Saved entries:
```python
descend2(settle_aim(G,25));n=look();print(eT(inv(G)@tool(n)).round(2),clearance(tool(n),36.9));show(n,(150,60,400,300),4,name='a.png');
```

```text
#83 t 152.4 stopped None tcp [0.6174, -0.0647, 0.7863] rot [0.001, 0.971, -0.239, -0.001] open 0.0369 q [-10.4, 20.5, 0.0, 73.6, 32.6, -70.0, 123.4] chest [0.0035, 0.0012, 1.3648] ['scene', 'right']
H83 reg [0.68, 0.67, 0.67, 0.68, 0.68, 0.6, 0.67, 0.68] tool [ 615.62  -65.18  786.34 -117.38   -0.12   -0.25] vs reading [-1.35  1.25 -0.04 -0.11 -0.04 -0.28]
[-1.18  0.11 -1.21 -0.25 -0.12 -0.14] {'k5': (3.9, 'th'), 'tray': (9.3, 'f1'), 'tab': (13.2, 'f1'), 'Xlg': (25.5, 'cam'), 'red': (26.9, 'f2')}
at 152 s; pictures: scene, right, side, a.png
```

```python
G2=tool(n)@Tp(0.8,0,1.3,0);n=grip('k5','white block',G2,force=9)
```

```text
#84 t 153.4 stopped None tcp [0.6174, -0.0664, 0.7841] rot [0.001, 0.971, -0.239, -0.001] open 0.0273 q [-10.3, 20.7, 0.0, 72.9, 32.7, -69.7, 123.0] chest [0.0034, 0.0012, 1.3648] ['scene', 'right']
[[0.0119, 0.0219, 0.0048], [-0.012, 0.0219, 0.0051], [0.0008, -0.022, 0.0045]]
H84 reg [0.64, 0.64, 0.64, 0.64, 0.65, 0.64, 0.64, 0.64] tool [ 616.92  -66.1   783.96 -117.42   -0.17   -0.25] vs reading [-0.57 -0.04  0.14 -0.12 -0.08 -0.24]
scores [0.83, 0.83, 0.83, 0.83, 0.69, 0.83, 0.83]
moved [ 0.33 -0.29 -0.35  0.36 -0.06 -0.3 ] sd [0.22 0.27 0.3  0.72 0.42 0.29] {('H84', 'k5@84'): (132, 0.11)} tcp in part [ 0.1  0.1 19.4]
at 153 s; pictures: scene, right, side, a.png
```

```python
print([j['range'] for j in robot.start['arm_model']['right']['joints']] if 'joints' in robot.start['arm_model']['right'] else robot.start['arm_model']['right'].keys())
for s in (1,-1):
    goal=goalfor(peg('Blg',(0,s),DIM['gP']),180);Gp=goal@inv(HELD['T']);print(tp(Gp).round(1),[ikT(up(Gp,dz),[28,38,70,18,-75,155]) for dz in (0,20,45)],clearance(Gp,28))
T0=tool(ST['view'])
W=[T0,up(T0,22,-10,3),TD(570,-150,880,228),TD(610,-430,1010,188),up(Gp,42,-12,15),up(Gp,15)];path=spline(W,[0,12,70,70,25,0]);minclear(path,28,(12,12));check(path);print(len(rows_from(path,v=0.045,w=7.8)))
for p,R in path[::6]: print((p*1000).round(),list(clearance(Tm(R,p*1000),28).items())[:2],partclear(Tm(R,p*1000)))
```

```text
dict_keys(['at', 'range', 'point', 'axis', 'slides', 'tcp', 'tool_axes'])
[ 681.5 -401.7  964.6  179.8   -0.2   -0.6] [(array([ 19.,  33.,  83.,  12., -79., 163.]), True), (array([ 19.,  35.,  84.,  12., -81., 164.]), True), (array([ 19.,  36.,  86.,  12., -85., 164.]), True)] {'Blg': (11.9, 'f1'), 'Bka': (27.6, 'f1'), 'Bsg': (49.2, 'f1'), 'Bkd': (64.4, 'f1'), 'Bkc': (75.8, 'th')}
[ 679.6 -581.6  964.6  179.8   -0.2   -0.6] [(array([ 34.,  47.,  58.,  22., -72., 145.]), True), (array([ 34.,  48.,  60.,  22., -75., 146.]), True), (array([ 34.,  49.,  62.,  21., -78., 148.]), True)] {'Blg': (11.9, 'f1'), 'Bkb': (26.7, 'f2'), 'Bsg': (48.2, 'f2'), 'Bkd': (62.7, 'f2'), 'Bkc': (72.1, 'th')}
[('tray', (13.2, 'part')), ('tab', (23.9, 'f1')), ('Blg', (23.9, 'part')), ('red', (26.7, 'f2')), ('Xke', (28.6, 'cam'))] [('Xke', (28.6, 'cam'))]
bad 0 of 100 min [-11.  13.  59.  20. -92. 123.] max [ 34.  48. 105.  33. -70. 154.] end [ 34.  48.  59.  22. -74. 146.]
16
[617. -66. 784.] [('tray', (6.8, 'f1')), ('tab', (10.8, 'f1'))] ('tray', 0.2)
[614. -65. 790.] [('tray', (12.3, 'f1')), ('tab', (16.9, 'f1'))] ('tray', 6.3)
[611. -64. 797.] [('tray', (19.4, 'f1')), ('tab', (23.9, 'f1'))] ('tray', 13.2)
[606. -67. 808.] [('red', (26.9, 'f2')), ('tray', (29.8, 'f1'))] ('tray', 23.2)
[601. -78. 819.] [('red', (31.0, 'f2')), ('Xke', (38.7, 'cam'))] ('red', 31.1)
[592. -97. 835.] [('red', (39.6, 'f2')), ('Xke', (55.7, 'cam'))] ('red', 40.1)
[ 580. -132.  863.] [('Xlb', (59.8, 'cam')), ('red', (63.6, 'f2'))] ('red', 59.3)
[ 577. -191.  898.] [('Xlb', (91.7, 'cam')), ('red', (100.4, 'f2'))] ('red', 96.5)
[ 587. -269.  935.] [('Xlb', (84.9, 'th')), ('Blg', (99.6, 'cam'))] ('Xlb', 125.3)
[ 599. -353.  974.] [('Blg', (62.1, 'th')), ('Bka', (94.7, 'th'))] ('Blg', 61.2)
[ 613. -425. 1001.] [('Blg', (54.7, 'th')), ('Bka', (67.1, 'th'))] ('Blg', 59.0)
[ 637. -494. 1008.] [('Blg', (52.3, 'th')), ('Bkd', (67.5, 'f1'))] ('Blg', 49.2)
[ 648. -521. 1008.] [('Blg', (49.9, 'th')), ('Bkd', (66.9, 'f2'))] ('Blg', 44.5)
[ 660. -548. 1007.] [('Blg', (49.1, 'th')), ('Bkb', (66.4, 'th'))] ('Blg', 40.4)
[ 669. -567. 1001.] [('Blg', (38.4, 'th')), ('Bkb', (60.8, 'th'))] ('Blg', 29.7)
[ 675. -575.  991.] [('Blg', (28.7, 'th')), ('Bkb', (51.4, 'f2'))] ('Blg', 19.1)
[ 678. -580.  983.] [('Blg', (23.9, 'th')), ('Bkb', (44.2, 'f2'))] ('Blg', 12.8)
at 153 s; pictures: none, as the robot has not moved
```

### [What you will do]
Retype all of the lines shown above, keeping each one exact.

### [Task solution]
```python
descend2(settle_aim(G,25));n=look();print(eT(inv(G)@tool(n)).round(2),clearance(tool(n),36.9));show(n,(150,60,400,300),4,name='a.png');
```

```text
#83 t 152.4 stopped None tcp [0.6174, -0.0647, 0.7863] rot [0.001, 0.971, -0.239, -0.001] open 0.0369 q [-10.4, 20.5, 0.0, 73.6, 32.6, -70.0, 123.4] chest [0.0035, 0.0012, 1.3648] ['scene', 'right']
H83 reg [0.68, 0.67, 0.67, 0.68, 0.68, 0.6, 0.67, 0.68] tool [ 615.62  -65.18  786.34 -117.38   -0.12   -0.25] vs reading [-1.35  1.25 -0.04 -0.11 -0.04 -0.28]
[-1.18  0.11 -1.21 -0.25 -0.12 -0.14] {'k5': (3.9, 'th'), 'tray': (9.3, 'f1'), 'tab': (13.2, 'f1'), 'Xlg': (25.5, 'cam'), 'red': (26.9, 'f2')}
at 152 s; pictures: scene, right, side, a.png
```

```python
G2=tool(n)@Tp(0.8,0,1.3,0);n=grip('k5','white block',G2,force=9)
```

```text
#84 t 153.4 stopped None tcp [0.6174, -0.0664, 0.7841] rot [0.001, 0.971, -0.239, -0.001] open 0.0273 q [-10.3, 20.7, 0.0, 72.9, 32.7, -69.7, 123.0] chest [0.0034, 0.0012, 1.3648] ['scene', 'right']
[[0.0119, 0.0219, 0.0048], [-0.012, 0.0219, 0.0051], [0.0008, -0.022, 0.0045]]
H84 reg [0.64, 0.64, 0.64, 0.64, 0.65, 0.64, 0.64, 0.64] tool [ 616.92  -66.1   783.96 -117.42   -0.17   -0.25] vs reading [-0.57 -0.04  0.14 -0.12 -0.08 -0.24]
scores [0.83, 0.83, 0.83, 0.83, 0.69, 0.83, 0.83]
moved [ 0.33 -0.29 -0.35  0.36 -0.06 -0.3 ] sd [0.22 0.27 0.3  0.72 0.42 0.29] {('H84', 'k5@84'): (132, 0.11)} tcp in part [ 0.1  0.1 19.4]
at 153 s; pictures: scene, right, side, a.png
```

```python
print([j['range'] for j in robot.start['arm_model']['right']['joints']] if 'joints' in robot.start['arm_model']['right'] else robot.start['arm_model']['right'].keys())
for s in (1,-1):
    goal=goalfor(peg('Blg',(0,s),DIM['gP']),180);Gp=goal@inv(HELD['T']);print(tp(Gp).round(1),[ikT(up(Gp,dz),[28,38,70,18,-75,155]) for dz in (0,20,45)],clearance(Gp,28))
T0=tool(ST['view'])
W=[T0,up(T0,22,-10,3),TD(570,-150,880,228),TD(610,-430,1010,188),up(Gp,42,-12,15),up(Gp,15)];path=spline(W,[0,12,70,70,25,0]);minclear(path,28,(12,12));check(path);print(len(rows_from(path,v=0.045,w=7.8)))
for p,R in path[::6]: print((p*1000).round(),list(clearance(Tm(R,p*1000),28).items())[:2],partclear(Tm(R,p*1000)))
```

```text
dict_keys(['at', 'range', 'point', 'axis', 'slides', 'tcp', 'tool_axes'])
[ 681.5 -401.7  964.6  179.8   -0.2   -0.6] [(array([ 19.,  33.,  83.,  12., -79., 163.]), True), (array([ 19.,  35.,  84.,  12., -81., 164.]), True), (array([ 19.,  36.,  86.,  12., -85., 164.]), True)] {'Blg': (11.9, 'f1'), 'Bka': (27.6, 'f1'), 'Bsg': (49.2, 'f1'), 'Bkd': (64.4, 'f1'), 'Bkc': (75.8, 'th')}
[ 679.6 -581.6  964.6  179.8   -0.2   -0.6] [(array([ 34.,  47.,  58.,  22., -72., 145.]), True), (array([ 34.,  48.,  60.,  22., -75., 146.]), True), (array([ 34.,  49.,  62.,  21., -78., 148.]), True)] {'Blg': (11.9, 'f1'), 'Bkb': (26.7, 'f2'), 'Bsg': (48.2, 'f2'), 'Bkd': (62.7, 'f2'), 'Bkc': (72.1, 'th')}
[('tray', (13.2, 'part')), ('tab', (23.9, 'f1')), ('Blg', (23.9, 'part')), ('red', (26.7, 'f2')), ('Xke', (28.6, 'cam'))] [('Xke', (28.6, 'cam'))]
bad 0 of 100 min [-11.  13.  59.  20. -92. 123.] max [ 34.  48. 105.  33. -70. 154.] end [ 34.  48.  59.  22. -74. 146.]
16
[617. -66. 784.] [('tray', (6.8, 'f1')), ('tab', (10.8, 'f1'))] ('tray', 0.2)
[614. -65. 790.] [('tray', (12.3, 'f1')), ('tab', (16.9, 'f1'))] ('tray', 6.3)
[611. -64. 797.] [('tray', (19.4, 'f1')), ('tab', (23.9, 'f1'))] ('tray', 13.2)
[606. -67. 808.] [('red', (26.9, 'f2')), ('tray', (29.8, 'f1'))] ('tray', 23.2)
[601. -78. 819.] [('red', (31.0, 'f2')), ('Xke', (38.7, 'cam'))] ('red', 31.1)
[592. -97. 835.] [('red', (39.6, 'f2')), ('Xke', (55.7, 'cam'))] ('red', 40.1)
[ 580. -132.  863.] [('Xlb', (59.8, 'cam')), ('red', (63.6, 'f2'))] ('red', 59.3)
[ 577. -191.  898.] [('Xlb', (91.7, 'cam')), ('red', (100.4, 'f2'))] ('red', 96.5)
[ 587. -269.  935.] [('Xlb', (84.9, 'th')), ('Blg', (99.6, 'cam'))] ('Xlb', 125.3)
[ 599. -353.  974.] [('Blg', (62.1, 'th')), ('Bka', (94.7, 'th'))] ('Blg', 61.2)
[ 613. -425. 1001.] [('Blg', (54.7, 'th')), ('Bka', (67.1, 'th'))] ('Blg', 59.0)
[ 637. -494. 1008.] [('Blg', (52.3, 'th')), ('Bkd', (67.5, 'f1'))] ('Blg', 49.2)
[ 648. -521. 1008.] [('Blg', (49.9, 'th')), ('Bkd', (66.9, 'f2'))] ('Blg', 44.5)
[ 660. -548. 1007.] [('Blg', (49.1, 'th')), ('Bkb', (66.4, 'th'))] ('Blg', 40.4)
[ 669. -567. 1001.] [('Blg', (38.4, 'th')), ('Bkb', (60.8, 'th'))] ('Blg', 29.7)
[ 675. -575.  991.] [('Blg', (28.7, 'th')), ('Bkb', (51.4, 'f2'))] ('Blg', 19.1)
[ 678. -580.  983.] [('Blg', (23.9, 'th')), ('Bkb', (44.2, 'f2'))] ('Blg', 12.8)
at 153 s; pictures: none, as the robot has not moved
```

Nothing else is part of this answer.